We conducted a prospective, randomized, multicenter, 3-arm trial (tight control [target 70 to 110 mg/dL], loose control [target 70 to 200 mg/dL], and control usual care [70 to 300 mg/dL]) to assess the feasibility and safety of 2 insulin infusion protocol targets in patients with acute ischemic stroke. The planned sample was 72 subjects.
A total of 74 subjects were enrolled. Seventy-two (97%) had data available for the primary analyses and 73 (99%) had 3-month clinical outcome data. Median age was 67 years, median National Institutes of Health Stroke Scale score was 8, median glucose was 163 mg/dL, and median time to randomization was 10.7 hours.
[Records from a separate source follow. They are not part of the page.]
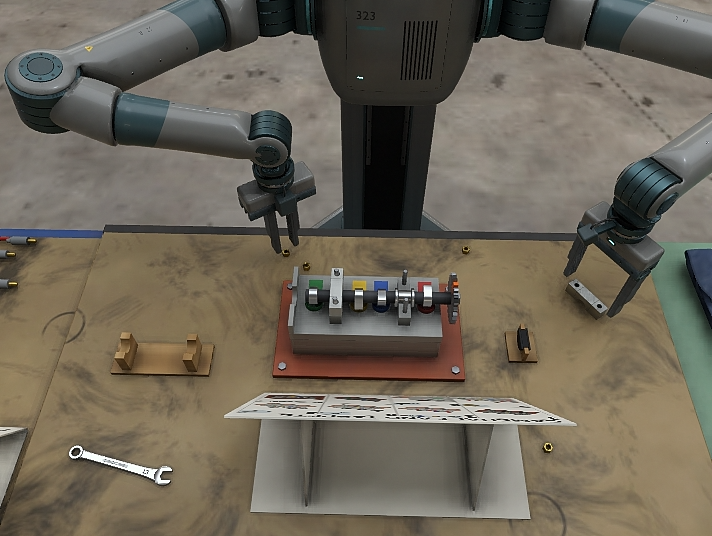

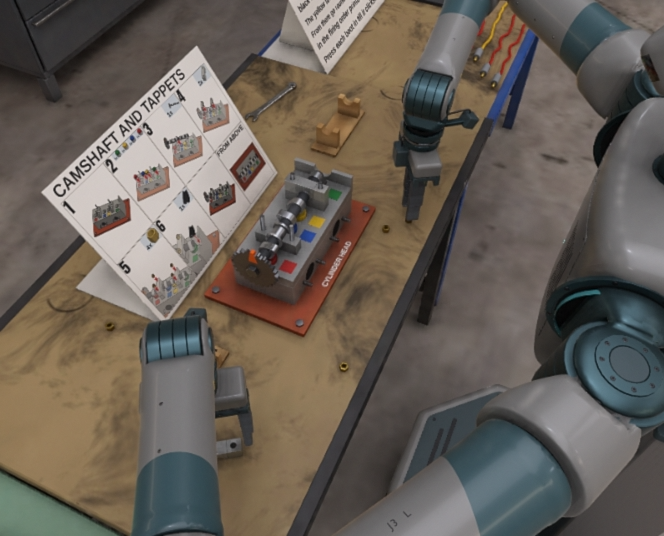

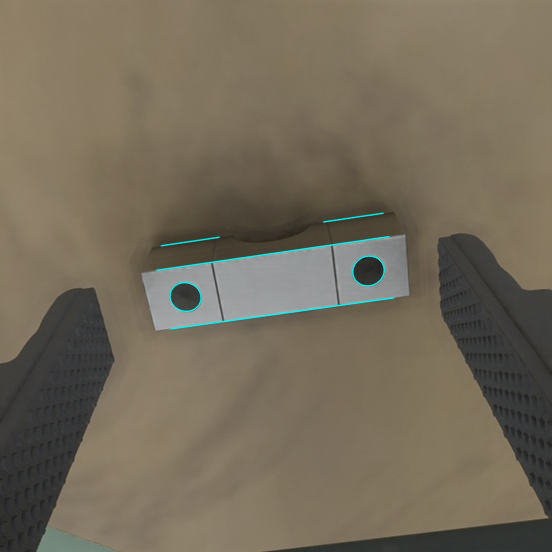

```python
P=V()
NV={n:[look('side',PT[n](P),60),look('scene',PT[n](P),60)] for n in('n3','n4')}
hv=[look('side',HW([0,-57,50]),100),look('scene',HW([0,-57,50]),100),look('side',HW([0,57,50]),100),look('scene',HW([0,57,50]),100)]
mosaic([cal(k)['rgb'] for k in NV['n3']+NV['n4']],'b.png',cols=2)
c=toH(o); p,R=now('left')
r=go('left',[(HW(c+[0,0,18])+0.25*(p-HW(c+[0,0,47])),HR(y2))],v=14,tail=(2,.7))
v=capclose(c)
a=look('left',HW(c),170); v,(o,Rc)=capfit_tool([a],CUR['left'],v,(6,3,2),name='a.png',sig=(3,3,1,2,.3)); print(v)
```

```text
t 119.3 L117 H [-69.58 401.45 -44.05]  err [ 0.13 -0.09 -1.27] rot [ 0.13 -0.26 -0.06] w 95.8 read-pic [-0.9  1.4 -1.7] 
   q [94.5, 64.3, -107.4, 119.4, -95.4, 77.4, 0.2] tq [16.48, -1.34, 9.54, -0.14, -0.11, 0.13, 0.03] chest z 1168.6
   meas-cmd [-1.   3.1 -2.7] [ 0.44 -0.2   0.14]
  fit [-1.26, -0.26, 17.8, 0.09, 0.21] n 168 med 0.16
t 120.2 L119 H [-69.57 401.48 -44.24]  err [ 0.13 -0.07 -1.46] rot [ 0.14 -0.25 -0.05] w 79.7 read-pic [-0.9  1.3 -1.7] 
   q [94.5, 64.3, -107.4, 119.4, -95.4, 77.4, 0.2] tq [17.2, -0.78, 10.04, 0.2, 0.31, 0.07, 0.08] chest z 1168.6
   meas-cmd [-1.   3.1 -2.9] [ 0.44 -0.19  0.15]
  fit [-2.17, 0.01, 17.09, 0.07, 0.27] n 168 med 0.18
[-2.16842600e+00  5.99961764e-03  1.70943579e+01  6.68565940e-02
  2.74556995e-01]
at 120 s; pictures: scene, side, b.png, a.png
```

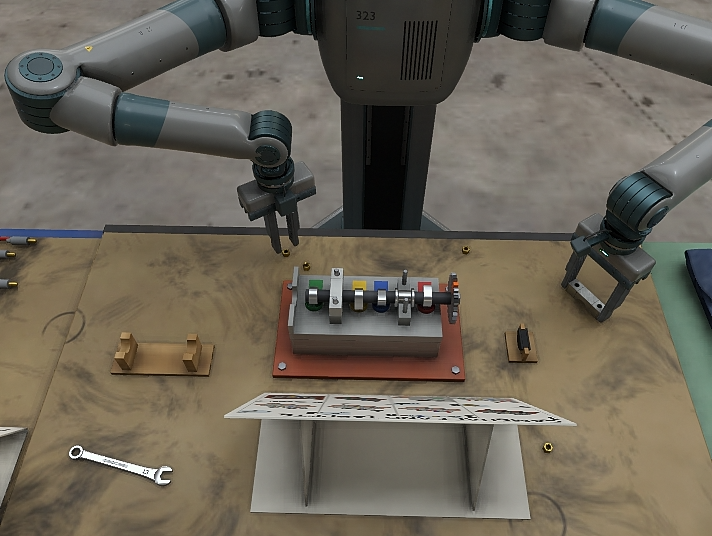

Fifty-nine percent of patients were diabetic, 35% received thrombolysis, and 14% of subjects died within 3 months. The loose control and usual care groups had median glucose concentrations of 151 mg/dL. The tight control group had a median glucose concentration of 111 mg/dL. The loose control group spent 90% of the first 24 hours in target and the tight group 44% of time in target. There was only one symptomatic patient with hypoglycemia in the loose control group (4%) and zero in the tight control group. The overall rates of hypoglycemia (<55 mg/dL) were 4% in control, 4% in loose, and 30% in tight. Exploratory efficacy analysis was conducted.
Insulin infusion for patients with acute ischemic stroke is feasible and safe using the insulin infusion protocol in the Glucose Regulation in Acute Stroke Patients (GRASP) trial. Exploratory efficacy analysis supports further comparative study.